Sen. Leahy Undergoes Hip Surgery

Sen. Patrick Leahy (D-Vt.) underwent hip replacement surgery after suffering a fall at his home on Wednesday. According to his office, Leahy is comfortably recovering. It is unclear for how long he will be on medical leave. The Senate is scheduled to return to session for votes on July 11. As Appropriations Committee Chair, Leahy’s absence could complicate plans to markup fiscal year 2023 spending bills in July. His absence could also impact Democrats’ ability to push a scaled-back version of the Build Back Better economic agenda through reconciliation, which would require every Democratic vote for passage. Democrats had hoped to complete work on the budget package before the August recess begins on August 5, given that after Labor Day their focus will shift to funding the federal government before the end of the fiscal year.

Warren, Grassley Urge FDA to Finalize OTC Hearing Aid Rule

Sens. Elizabeth Warren (D-Mass.) and Chuck Grassley (R-Iowa) have sent a letter to the Food and Drug Administration related to an effort by hearing aid manufacturers, which the Senators believe would diminish the effectiveness of over-the-counter (OTC) hearing aids. “Although couched in concerns about patient safety, the changes sought by these dominant manufacturers and their representatives would have the effect of making OTC hearing products less effective, protecting manufacturers’ existing market share and locking in their competitive advantage,” the lawmakers argue. They express support for the agency’s proposed rule to enact OTC hearing aid regulations and urge the agency to finalize a rule that is consistent with congressional intent and ensures OTC hearing aids are safe, effective, accessible and affordable for all Americans.

Hickenlooper, Smith Inquire About Contrast Media Shortages

Sens.

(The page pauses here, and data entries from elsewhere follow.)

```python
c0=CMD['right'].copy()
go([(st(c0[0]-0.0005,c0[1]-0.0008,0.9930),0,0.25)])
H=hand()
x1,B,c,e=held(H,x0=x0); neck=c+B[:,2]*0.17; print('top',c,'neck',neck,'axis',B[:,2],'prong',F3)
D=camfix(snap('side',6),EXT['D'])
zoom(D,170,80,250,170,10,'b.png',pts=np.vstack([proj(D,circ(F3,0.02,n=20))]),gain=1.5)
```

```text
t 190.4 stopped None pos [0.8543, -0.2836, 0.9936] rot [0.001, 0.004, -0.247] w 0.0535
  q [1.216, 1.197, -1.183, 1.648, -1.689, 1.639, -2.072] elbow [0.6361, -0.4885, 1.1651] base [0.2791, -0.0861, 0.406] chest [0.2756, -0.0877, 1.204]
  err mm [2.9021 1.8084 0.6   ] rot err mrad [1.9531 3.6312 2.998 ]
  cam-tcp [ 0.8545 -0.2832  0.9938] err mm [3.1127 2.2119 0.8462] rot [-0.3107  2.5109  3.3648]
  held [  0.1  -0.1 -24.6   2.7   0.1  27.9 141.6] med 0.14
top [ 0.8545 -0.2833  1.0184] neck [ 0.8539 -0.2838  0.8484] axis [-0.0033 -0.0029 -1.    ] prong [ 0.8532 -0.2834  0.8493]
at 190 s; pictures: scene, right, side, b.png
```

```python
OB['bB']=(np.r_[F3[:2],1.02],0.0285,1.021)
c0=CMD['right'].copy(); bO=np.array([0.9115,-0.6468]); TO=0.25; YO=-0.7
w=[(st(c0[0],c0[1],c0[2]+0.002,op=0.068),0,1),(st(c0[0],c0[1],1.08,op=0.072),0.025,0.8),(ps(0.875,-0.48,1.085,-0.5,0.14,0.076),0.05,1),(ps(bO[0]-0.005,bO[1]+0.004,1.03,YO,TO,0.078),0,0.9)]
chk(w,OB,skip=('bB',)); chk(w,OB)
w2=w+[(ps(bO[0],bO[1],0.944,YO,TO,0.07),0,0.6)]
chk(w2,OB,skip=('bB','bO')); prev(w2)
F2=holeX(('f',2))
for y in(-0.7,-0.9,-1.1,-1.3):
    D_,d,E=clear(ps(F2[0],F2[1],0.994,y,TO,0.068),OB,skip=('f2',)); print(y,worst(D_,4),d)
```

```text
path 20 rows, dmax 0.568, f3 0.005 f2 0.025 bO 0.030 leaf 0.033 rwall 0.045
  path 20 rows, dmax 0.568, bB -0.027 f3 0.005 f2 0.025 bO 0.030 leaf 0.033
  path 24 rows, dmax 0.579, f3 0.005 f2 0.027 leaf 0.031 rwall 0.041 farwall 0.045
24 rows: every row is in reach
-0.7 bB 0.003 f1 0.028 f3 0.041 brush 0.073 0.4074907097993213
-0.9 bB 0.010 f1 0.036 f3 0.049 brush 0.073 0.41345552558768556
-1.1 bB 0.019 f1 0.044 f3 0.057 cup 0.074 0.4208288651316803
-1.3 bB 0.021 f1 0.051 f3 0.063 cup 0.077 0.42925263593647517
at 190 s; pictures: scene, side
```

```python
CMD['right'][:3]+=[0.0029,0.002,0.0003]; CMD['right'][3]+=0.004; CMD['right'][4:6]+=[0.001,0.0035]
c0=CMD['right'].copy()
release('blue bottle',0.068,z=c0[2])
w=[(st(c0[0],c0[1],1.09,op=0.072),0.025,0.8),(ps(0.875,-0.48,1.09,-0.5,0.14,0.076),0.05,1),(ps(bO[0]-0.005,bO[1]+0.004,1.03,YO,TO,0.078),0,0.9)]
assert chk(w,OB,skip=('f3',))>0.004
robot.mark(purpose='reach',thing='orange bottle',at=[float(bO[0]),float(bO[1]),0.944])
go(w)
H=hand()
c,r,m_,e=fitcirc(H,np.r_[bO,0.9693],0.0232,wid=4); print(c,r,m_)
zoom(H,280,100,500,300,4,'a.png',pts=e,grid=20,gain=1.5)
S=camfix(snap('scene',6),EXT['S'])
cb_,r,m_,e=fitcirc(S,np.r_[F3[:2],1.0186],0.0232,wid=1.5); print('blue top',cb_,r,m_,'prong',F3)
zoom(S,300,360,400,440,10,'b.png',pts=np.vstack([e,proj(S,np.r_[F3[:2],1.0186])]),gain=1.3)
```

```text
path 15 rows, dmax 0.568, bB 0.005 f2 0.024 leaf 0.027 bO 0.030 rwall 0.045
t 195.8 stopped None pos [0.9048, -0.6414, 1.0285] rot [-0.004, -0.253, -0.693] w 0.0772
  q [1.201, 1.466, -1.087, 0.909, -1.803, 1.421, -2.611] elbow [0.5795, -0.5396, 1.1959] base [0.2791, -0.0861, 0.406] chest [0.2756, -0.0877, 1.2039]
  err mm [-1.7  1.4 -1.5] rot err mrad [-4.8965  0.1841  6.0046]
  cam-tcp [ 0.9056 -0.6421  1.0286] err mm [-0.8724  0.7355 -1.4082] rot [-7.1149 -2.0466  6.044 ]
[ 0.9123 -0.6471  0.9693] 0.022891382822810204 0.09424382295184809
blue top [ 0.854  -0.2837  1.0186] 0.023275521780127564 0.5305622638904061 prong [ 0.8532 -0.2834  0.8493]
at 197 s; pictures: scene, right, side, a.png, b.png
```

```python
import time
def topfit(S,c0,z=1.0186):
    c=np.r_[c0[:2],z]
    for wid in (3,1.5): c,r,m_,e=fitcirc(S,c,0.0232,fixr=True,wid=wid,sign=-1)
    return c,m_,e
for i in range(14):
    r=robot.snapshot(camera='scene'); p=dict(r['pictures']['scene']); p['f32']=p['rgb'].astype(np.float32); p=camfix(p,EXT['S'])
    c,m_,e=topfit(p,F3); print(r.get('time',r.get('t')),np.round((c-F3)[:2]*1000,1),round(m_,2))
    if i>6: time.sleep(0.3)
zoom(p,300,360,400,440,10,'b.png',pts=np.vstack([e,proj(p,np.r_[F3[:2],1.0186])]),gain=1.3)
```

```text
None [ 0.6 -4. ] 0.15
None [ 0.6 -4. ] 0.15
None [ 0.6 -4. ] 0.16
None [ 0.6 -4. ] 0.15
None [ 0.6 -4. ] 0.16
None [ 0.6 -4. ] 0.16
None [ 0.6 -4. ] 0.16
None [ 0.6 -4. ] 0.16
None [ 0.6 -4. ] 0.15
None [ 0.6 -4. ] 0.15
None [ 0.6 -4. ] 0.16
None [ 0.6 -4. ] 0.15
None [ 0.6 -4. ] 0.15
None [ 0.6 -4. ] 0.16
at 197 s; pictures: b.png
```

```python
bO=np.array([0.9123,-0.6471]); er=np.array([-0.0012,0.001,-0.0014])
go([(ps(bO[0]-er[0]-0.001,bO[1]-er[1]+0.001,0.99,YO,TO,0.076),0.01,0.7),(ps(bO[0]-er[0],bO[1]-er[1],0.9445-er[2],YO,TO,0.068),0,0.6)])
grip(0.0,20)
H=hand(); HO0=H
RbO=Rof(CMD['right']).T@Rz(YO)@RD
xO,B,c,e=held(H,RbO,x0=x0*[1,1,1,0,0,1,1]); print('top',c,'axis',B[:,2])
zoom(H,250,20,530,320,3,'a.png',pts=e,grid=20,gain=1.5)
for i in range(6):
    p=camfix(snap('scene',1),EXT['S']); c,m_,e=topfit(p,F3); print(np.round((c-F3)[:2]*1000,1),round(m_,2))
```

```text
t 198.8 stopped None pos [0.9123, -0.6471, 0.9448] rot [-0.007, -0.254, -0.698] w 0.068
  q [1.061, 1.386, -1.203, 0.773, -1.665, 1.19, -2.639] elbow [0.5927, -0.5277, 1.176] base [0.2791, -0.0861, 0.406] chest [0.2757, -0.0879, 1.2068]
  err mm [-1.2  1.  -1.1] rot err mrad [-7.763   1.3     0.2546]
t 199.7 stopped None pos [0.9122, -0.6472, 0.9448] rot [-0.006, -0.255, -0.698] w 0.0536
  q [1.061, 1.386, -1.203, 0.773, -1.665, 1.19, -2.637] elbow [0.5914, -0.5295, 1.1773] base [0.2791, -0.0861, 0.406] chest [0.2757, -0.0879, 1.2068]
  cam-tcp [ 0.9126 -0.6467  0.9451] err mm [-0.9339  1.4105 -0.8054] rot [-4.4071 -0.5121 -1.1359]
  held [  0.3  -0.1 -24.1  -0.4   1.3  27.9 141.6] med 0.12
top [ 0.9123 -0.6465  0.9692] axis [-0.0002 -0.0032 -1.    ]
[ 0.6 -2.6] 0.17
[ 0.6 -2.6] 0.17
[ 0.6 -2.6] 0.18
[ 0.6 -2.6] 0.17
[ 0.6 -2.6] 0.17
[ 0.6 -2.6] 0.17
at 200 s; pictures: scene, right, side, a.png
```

John Hickenlooper (D-Colo.) and Tina Smith (D-Minn.) sent a letter to Commissioner of Food and Drugs Robert Califf asking what steps his agency is taking to address shortages of contrast media commonly used in medical imaging. These shortages have reportedly impacted as many as half the nation’s hospitals and limited the ability of hospitals to provide the 50 million scans performed with contrast media each year. The lawmakers assert that this is “yet another example where our supply chain has shown to be incredibly vulnerable to isolated issues that can quickly become widespread crises impacting both domestic and global supply of critical products and putting people’s lives at risk.” They ask the agency to detail what it is doing to ease the shortage, how new contrast media products are being directed to facilities that need them the most, and how the Food and Drug Administration plans to respond to future supply chain issues in a timelier manner.